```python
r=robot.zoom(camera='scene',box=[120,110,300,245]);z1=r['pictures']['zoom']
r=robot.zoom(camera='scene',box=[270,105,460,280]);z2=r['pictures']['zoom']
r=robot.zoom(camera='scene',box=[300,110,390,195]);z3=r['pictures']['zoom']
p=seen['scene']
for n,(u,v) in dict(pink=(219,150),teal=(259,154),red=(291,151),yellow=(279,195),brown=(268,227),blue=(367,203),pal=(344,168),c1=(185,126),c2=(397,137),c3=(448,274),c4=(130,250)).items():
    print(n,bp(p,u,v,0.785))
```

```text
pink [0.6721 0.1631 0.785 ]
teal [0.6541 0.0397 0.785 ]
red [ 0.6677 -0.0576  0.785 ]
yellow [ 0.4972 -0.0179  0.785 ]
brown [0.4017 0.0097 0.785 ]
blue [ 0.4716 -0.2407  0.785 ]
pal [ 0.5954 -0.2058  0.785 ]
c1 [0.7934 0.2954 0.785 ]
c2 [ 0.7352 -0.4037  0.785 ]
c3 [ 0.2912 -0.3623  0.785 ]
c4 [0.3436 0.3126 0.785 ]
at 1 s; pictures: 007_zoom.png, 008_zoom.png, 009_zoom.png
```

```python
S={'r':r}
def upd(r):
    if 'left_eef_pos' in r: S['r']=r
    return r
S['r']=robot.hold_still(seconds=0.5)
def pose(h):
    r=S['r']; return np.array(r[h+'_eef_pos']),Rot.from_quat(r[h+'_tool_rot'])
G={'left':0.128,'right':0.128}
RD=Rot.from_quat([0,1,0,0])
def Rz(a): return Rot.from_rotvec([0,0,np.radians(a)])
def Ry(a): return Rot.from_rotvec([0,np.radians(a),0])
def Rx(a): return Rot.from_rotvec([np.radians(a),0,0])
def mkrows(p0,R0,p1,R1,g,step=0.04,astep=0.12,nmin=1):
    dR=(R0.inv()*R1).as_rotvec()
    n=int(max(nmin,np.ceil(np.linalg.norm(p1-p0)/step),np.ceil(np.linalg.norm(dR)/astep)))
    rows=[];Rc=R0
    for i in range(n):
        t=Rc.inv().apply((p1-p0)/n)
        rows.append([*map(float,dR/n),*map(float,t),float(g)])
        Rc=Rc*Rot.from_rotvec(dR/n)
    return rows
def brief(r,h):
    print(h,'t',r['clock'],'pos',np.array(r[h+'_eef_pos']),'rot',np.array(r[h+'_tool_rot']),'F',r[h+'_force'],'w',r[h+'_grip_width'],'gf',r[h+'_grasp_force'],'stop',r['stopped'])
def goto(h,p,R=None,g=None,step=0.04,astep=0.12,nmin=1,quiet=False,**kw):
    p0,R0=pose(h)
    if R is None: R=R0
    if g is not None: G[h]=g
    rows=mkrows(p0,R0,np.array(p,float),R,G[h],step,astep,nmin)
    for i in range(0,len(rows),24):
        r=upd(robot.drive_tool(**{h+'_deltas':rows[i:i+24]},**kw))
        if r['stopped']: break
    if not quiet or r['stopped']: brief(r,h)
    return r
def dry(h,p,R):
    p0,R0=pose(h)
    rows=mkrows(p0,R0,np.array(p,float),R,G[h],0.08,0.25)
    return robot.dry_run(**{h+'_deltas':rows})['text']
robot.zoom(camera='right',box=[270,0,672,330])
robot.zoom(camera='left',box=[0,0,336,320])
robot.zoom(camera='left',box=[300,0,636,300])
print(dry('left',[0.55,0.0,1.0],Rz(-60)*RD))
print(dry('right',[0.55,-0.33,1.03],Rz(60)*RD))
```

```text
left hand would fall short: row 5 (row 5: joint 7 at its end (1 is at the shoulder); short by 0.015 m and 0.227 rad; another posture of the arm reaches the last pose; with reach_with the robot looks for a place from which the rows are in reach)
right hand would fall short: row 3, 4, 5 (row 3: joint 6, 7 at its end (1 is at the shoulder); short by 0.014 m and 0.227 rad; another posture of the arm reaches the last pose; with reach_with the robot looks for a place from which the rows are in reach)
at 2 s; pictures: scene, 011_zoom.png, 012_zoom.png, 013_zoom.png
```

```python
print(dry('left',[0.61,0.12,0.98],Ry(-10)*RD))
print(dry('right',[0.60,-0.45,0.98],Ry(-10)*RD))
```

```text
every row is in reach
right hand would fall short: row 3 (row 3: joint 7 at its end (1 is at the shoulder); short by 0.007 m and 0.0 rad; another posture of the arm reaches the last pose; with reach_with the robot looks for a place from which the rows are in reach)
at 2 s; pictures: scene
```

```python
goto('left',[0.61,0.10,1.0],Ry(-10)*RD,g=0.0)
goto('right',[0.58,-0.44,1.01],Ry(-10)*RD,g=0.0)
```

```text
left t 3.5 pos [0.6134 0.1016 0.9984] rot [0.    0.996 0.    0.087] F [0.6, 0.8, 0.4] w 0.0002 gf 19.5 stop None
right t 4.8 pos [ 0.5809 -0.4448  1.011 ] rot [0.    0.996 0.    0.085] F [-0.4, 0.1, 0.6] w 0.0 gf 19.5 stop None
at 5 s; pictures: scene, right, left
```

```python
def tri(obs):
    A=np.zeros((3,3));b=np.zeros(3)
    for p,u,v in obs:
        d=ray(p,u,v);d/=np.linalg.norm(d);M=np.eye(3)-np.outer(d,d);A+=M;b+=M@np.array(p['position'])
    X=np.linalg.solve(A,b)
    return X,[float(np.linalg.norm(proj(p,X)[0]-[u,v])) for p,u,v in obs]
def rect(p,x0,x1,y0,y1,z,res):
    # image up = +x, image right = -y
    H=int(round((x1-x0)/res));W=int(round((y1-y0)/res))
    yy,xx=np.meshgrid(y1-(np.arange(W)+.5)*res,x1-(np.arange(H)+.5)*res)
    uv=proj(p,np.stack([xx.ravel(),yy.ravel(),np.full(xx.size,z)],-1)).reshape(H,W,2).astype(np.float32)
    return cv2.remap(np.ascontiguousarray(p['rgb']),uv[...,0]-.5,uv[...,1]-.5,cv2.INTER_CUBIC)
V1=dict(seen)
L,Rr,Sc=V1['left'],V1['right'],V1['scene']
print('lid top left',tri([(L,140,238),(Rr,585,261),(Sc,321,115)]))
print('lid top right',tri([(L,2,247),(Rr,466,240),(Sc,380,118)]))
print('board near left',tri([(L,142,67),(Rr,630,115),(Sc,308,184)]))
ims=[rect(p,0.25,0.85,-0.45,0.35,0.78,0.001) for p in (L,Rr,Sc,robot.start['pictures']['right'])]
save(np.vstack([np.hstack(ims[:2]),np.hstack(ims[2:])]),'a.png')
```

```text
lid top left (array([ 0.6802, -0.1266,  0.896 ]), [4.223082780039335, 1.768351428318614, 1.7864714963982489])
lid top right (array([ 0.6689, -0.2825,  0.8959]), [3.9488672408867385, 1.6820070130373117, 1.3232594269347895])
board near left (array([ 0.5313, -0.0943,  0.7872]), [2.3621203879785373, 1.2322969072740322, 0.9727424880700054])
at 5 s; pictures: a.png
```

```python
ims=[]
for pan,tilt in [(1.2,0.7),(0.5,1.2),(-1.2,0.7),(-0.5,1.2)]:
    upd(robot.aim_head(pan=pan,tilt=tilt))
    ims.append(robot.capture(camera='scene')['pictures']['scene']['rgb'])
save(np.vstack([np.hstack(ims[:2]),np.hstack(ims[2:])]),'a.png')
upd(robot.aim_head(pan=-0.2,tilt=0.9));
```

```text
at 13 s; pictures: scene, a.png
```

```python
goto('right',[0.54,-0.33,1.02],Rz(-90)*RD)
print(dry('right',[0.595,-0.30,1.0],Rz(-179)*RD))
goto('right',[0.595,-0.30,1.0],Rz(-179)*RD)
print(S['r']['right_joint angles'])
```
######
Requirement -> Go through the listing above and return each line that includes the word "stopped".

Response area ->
    print(h,'t',r['clock'],'pos',np.array(r[h+'_eef_pos']),'rot',np.array(r[h+'_tool_rot']),'F',r[h+'_force'],'w',r[h+'_grip_width'],'gf',r[h+'_grasp_force'],'stop',r['stopped'])
        if r['stopped']: break
    if not quiet or r['stopped']: brief(r,h)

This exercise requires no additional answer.